ULUSAL BİRLİK SEFERBERLİĞİ
Türkiye'nin Kürt halkının kazanımlarını ortadan kaldırmak için varlığını ve yokluğunu ortaya koyduğuna ifade eden Karamus, "Kürt halkına yönelik bir soykırım saldırısı yürütüyor. 70 milyon Kürdün haklarına ulaşmaması için saldırıyor. Saldırılarda hastaneler, okullar, toplumun ihtiyaçlarını karşılamak için kurulan alanlar bombalandı. Ama Kobanê'de ortaya çıkan ruh direnecektir ve direnişini sürdürecektir. Çünkü Kürt halkının direnmekten başka çaresi yok. Bu şekilde kazanacağız. NATO, ABD, Rusya ve Avrupa Birliği'ne, Kürt halkına verdikleri söz ve anlaşmaları yerine getirmeleri ve sessiz kalmamaları çağrısında bulunuyoruz. Her bir Kurdistani kurum ve partinin görevini yerine getirmesi gerekir ve hiç kimse susmamalı. KNK olarak direneceğimizi ve elimizden geleni yapacağımızı belirtiyoruz.
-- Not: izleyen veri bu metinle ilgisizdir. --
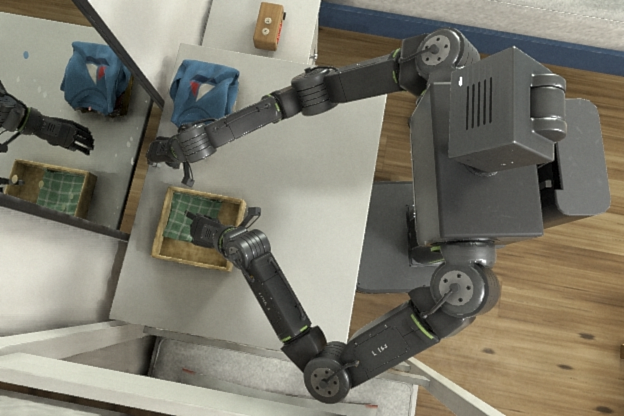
Saldırılara karşı da ulusal birlik seferberliği ilan ettiğimizi belirtiyoruz” ifadelerini kullandı.
KDP'YE UYARI
Saldırılarla sadece bir gücün veya partinin hedef alınmadığını kaydeden Karamus, bir bütünen Kürt kazanımların hedef alındığını kaydetti. Karamus, "Kimin hangi partiden olduğu önemli değil. Türk devletinin saldırılarının tamamı Kürt halkına yöneliktir. Aynı zamanda işgalci İran devleti de saldırılara başladı. Bu dört sömürge devleti Kürt halkına hiç bir şekilde fırsat vermek istemiyor. Direniş güçleri bugün tasfiye edilirse Rojava’da ve Başûr’da statü kalmaz. Düşman ile işbirliği yapsanız bile amacına ulaştığında sizi ortadan kaldıracaktır. Federe Kurdistan Hükümeti ve KDP, Rojava’ya yönelik bu saldırıları kendisine yapılmış bir saldırı olarak görmezse tuzağa düşer. Bu saldırılara karşı diyalog içinde olmalıyız ve ulusal bir tavırla karşı durmalıyız" diye konuştu.
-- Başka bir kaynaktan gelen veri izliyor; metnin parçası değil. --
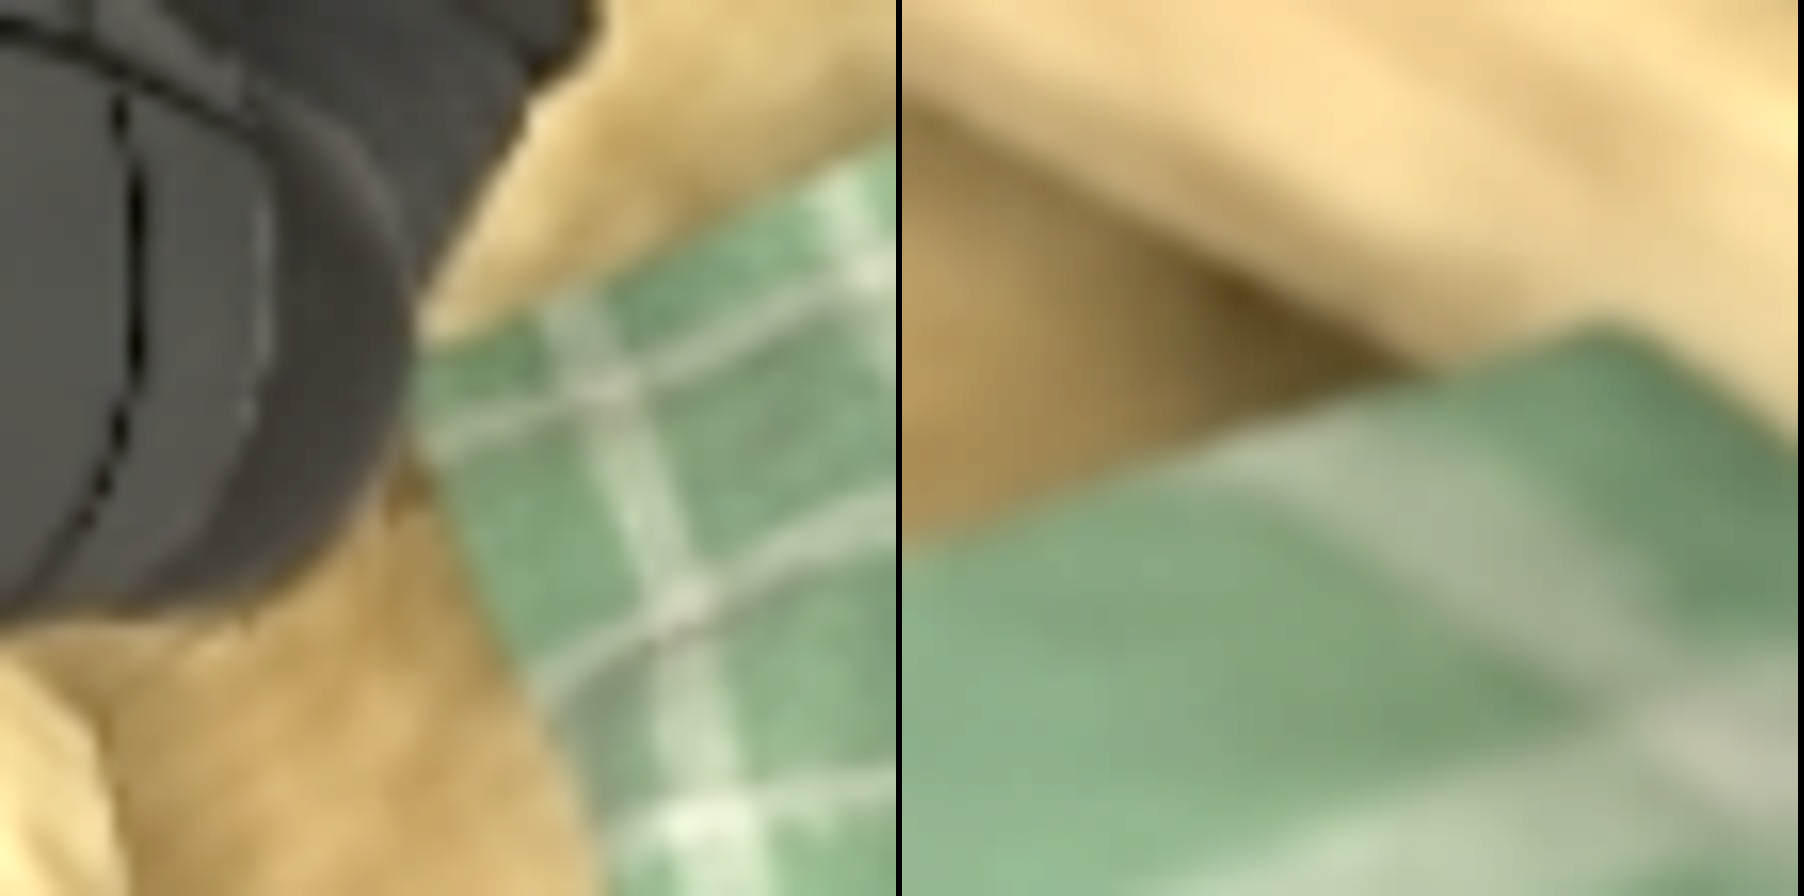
‘DİRENMEKTEN BAŞKA ÇARE YOK’
"Gün Rojava’ya sahip çıkma günü" diyen Karamus, şöyle devam etti: "Kürtlerin Stalingrad’ı Kobanê'dir. Çünkü Kobanê özgürlüğün, demokrasinin, barışın simgesi oldu. Kobanê Kürt halkının kalesidir. 1945'te Stalingrad olduysa, 2016-17'de Kobanê oldu. Kobanê dünya çapında ulusal bir simge oldu. Kobanê, Erdoğan'ın bittiği yer oldu. Kürt halkı kararlı ve iradelidir. Bizler kimliğimizle, dilimizle, kültürümüz ve tarihimizle kendi topraklarımızda özgürce yaşamak istiyoruz. Bunun için mücadele ediyoruz. Bizler kimseyi katletmedik, kimseyi soykırımdan geçirmedik. Kurdistan’ı direnmekle özgürleştirmekten başka çare ve seçenek yok" ifadelerini kullandı.